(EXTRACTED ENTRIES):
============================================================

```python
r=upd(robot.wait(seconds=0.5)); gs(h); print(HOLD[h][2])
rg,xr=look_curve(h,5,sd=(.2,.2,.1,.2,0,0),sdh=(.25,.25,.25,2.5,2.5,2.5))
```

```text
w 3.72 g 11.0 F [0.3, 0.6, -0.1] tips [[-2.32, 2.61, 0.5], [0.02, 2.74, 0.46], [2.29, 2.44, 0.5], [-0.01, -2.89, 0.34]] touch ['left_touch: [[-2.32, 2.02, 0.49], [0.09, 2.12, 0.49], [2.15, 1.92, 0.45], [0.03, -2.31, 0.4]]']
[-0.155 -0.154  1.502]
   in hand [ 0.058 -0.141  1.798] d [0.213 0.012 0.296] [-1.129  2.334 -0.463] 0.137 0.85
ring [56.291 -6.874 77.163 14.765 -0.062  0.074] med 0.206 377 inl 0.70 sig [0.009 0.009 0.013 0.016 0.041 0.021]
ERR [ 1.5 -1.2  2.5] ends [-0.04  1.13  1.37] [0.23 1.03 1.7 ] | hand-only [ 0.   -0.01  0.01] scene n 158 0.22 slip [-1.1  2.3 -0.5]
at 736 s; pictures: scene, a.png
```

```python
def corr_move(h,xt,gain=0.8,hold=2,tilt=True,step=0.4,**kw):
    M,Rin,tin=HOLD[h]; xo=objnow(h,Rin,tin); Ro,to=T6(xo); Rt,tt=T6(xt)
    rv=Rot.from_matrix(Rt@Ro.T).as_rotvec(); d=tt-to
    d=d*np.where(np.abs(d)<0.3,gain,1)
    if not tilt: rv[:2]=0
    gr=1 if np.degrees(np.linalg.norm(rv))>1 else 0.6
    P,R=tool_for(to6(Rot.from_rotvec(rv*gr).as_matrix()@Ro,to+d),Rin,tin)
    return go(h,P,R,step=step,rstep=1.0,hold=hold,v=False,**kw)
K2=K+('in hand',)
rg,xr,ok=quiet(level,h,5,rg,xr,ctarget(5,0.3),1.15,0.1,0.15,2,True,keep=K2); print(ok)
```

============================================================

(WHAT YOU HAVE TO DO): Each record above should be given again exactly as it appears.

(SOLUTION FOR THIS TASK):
```python
r=upd(robot.wait(seconds=0.5)); gs(h); print(HOLD[h][2])
rg,xr=look_curve(h,5,sd=(.2,.2,.1,.2,0,0),sdh=(.25,.25,.25,2.5,2.5,2.5))
```

```text
w 3.72 g 11.0 F [0.3, 0.6, -0.1] tips [[-2.32, 2.61, 0.5], [0.02, 2.74, 0.46], [2.29, 2.44, 0.5], [-0.01, -2.89, 0.34]] touch ['left_touch: [[-2.32, 2.02, 0.49], [0.09, 2.12, 0.49], [2.15, 1.92, 0.45], [0.03, -2.31, 0.4]]']
[-0.155 -0.154  1.502]
   in hand [ 0.058 -0.141  1.798] d [0.213 0.012 0.296] [-1.129  2.334 -0.463] 0.137 0.85
ring [56.291 -6.874 77.163 14.765 -0.062  0.074] med 0.206 377 inl 0.70 sig [0.009 0.009 0.013 0.016 0.041 0.021]
ERR [ 1.5 -1.2  2.5] ends [-0.04  1.13  1.37] [0.23 1.03 1.7 ] | hand-only [ 0.   -0.01  0.01] scene n 158 0.22 slip [-1.1  2.3 -0.5]
at 736 s; pictures: scene, a.png
```

```python
def corr_move(h,xt,gain=0.8,hold=2,tilt=True,step=0.4,**kw):
    M,Rin,tin=HOLD[h]; xo=objnow(h,Rin,tin); Ro,to=T6(xo); Rt,tt=T6(xt)
    rv=Rot.from_matrix(Rt@Ro.T).as_rotvec(); d=tt-to
    d=d*np.where(np.abs(d)<0.3,gain,1)
    if not tilt: rv[:2]=0
    gr=1 if np.degrees(np.linalg.norm(rv))>1 else 0.6
    P,R=tool_for(to6(Rot.from_rotvec(rv*gr).as_matrix()@Ro,to+d),Rin,tin)
    return go(h,P,R,step=step,rstep=1.0,hold=hold,v=False,**kw)
K2=K+('in hand',)
rg,xr,ok=quiet(level,h,5,rg,xr,ctarget(5,0.3),1.15,0.1,0.15,2,True,keep=K2); print(ok)
```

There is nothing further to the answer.